Last Wednesday’s RightOn webinar consisted of an expert analysis of democracy and the rule of law amidst the COVID-19 pandemic. Towards the very end of a highly engaging discussion, the audience were invited to participate in a poll. Introduced as a ‘devil’s advocate’ question, they were asked: are authoritarian or democratic regimes best placed to respond to the pandemic? Given that the question was asked of what one can reasonably assume to be a human rights-friendly global audience, one could be forgiven for assuming that the answer would be as one-sided and obvious as asking a restaurant full of vegetarians if they would like roast beef or Tofu burgers for lunch?
The eye-catching and blog-inspiring response from the 120 (or so) sample was a dead heat: 50/50. To the obvious surprise of a number of the contributors and the co-host who introduced the poll, half of the audience appeared to be expressing a level of support for, or at least confidence in, the very ‘demon’ that much of the global human rights community has been condemning in recent weeks: the increasingly authoritarian approaches being adopted by a growing number of democratic States in their response to the pandemic.
Does this suggest that human rights and democracy is a relationship in trouble?
One might immediately respond to my question by pointing to a number of important factors, which seek to restore faith in the oft-proclaimed interdependency and mutual compatibility of human rights and democracy. Let us be clear, the audience were not asked if they generally preferred authoritarian rule to democratic governance. Nor was the answer half of them gave (depending on how one understands ‘authoritarian’ rule) manifestly at odds with a human rights-based approach to a global public health crisis. I suspect that the vast majority of people who support human rights would accept the principle that difficult balances have to be struck between ostensibly competing rights in times of acute crisis and emergency. As many readers will know, public health emergencies are precisely one of the select grounds upon which States may legitimately enact emergency legislation and temporarily suspend or limit their legally derogable human rights commitments and obligations, even if the current practices of many States’ implementation of emergency measures are not procedurally or substantively compliant with international law. Despite these important considerations, I personally think that the discernible disquiet caused by the poll cannot be so easily assuaged or dismissed.
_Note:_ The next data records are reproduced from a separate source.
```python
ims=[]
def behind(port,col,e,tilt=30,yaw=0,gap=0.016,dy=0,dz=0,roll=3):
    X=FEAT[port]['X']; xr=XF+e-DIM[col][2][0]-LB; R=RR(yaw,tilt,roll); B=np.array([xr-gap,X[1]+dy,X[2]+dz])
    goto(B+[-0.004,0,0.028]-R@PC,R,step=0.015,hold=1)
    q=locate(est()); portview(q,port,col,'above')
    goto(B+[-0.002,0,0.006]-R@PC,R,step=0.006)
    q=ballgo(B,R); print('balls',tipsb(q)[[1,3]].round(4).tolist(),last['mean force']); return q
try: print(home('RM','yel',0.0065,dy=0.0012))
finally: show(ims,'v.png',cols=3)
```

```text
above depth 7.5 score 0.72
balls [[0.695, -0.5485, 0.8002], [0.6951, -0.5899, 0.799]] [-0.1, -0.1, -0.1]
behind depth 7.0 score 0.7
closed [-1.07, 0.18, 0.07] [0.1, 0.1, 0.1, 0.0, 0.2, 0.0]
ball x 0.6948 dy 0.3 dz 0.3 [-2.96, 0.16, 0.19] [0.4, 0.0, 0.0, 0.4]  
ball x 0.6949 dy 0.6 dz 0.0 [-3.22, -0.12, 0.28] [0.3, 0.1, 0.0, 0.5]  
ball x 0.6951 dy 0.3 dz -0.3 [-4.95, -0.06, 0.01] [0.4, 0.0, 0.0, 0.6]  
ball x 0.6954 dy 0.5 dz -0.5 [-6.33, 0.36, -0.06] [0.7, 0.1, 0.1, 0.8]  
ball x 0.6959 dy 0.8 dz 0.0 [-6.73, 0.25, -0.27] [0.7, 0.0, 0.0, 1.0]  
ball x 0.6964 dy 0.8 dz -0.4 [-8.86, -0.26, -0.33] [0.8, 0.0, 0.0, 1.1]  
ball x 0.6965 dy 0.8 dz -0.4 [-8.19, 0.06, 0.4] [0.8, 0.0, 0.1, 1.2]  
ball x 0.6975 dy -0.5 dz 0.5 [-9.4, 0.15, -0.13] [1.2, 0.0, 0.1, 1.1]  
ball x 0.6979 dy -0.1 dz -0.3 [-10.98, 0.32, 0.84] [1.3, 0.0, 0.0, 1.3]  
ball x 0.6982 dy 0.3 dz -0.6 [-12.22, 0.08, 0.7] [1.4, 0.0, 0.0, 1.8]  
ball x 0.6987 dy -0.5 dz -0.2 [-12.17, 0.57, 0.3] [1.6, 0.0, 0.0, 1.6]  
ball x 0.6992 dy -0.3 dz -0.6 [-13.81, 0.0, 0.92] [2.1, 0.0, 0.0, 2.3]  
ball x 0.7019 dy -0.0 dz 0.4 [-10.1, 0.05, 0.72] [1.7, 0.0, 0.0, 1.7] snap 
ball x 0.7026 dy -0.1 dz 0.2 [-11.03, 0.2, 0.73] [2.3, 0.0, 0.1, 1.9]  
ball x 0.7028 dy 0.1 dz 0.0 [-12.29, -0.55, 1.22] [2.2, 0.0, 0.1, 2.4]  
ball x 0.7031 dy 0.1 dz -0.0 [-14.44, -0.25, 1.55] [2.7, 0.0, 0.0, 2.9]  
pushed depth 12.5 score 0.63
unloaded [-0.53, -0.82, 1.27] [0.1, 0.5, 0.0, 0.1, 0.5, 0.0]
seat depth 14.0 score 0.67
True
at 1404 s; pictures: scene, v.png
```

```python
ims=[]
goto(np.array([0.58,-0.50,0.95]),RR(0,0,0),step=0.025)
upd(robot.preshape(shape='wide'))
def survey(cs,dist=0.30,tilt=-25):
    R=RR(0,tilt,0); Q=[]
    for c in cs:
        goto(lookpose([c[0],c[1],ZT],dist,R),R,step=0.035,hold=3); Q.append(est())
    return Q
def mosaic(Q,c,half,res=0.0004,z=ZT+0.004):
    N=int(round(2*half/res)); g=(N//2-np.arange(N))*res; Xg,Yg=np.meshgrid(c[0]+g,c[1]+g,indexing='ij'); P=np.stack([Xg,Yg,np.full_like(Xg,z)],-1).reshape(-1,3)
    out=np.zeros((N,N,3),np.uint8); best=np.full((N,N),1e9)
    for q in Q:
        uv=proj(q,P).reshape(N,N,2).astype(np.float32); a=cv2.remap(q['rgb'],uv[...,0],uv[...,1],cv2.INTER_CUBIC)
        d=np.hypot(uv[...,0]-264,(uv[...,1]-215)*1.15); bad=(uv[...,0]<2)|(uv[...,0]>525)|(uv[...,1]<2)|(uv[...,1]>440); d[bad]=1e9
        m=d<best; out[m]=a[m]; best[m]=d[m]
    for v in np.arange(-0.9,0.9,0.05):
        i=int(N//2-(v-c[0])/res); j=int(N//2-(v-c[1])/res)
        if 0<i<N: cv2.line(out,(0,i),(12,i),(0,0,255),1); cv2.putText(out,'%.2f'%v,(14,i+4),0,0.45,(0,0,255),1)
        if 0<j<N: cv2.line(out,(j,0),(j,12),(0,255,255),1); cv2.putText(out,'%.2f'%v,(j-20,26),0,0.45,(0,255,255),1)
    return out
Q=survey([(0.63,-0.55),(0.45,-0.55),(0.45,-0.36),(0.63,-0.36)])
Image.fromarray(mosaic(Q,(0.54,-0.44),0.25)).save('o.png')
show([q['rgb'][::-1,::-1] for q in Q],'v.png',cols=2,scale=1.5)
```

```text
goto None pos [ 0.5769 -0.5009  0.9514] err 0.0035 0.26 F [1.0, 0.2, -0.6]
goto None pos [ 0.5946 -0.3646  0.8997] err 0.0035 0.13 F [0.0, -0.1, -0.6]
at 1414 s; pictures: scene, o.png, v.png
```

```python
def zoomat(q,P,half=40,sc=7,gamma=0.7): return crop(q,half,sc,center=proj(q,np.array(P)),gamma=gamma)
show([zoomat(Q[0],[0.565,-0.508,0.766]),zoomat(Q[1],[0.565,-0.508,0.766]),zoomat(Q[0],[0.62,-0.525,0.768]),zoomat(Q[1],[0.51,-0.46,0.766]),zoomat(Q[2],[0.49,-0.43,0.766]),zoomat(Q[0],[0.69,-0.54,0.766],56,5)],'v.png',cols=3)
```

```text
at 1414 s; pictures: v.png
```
Within human rights circles generally, the belief in the interdependency and mutual compatibility of human rights and democracy has been largely unquestioned and rests upon a number of familiar claims and phenomena. These include the essential interdependency of many civil and political rights, in particular, and any recognisably democratic system. It is also a commonplace to claim that liberal democracies are characterised, as such, by their avowed support for human rights. Others will cite the example of many human rights campaigns which have been successfully waged in support of oppressed peoples’ struggles to secure the benefits of democracy. Finally, there exists an extensive body of legally-binding and non-binding proclamations, UN declarations and Treaty Body general comments, which boldly and confidently affirm the interdependency of human rights and democracy. Given all of this, it is easy to understand why so few have questioned the health of the relationship between human rights and democracy in recent years. However, and I make no apologies for doing so now, I think there is a great need for the human rights community to do just that, and that some part of that need was revealed by the result of the webinar’s poll and the reaction it elicited.
Lest I be accused of seeking to build a mountain of intellectual and moral anxiety from the molehill of one brief moment from a mere webinar, I shall briefly refer the sceptical reader to a select sample of issues and challenges the human rights community currently faces and some which pre-date the pandemic.
As was demonstrated by the first RightOn webinar, broadcast in early April, human rights experts, including myself, take different views on where the limits of legitimate free speech may be located in the face of the pandemic. It is far from clear what a mutually supportive commitment to human rights and democracy requires of us in such instances. Consider also the growing number of US and European protests against States’ lockdown measures. Are these democratically legitimate expressions of some peoples’ opposition to what they perceive to be excessive State power, or dangerously selfish and irresponsible actions by groups of people who refuse to acknowledge the duties entailed by public health emergencies? Can one answer this question without taking sides in favour of human rights or democracy? Looking back before the onset of the pandemic, how should the human rights community most effectively respond to the so-called ‘populist’ challenge, in which growing numbers of voters in established democracies have turned against liberal democratic norms and commitments? Should we simply dismiss such manifestations of political and ideological preferences as manifestly illegitimate, as some prominent human rights defenders have argued? If we do, how can we do so without succumbing to the charge that we are (undemocratically?) seeking to impose our own, increasingly unpopular and partial ideals upon a growing number of voters who oppose us? When does a people’s human right to self-determination come into irreconcilable conflict with prevailing human rights understandings of democracy?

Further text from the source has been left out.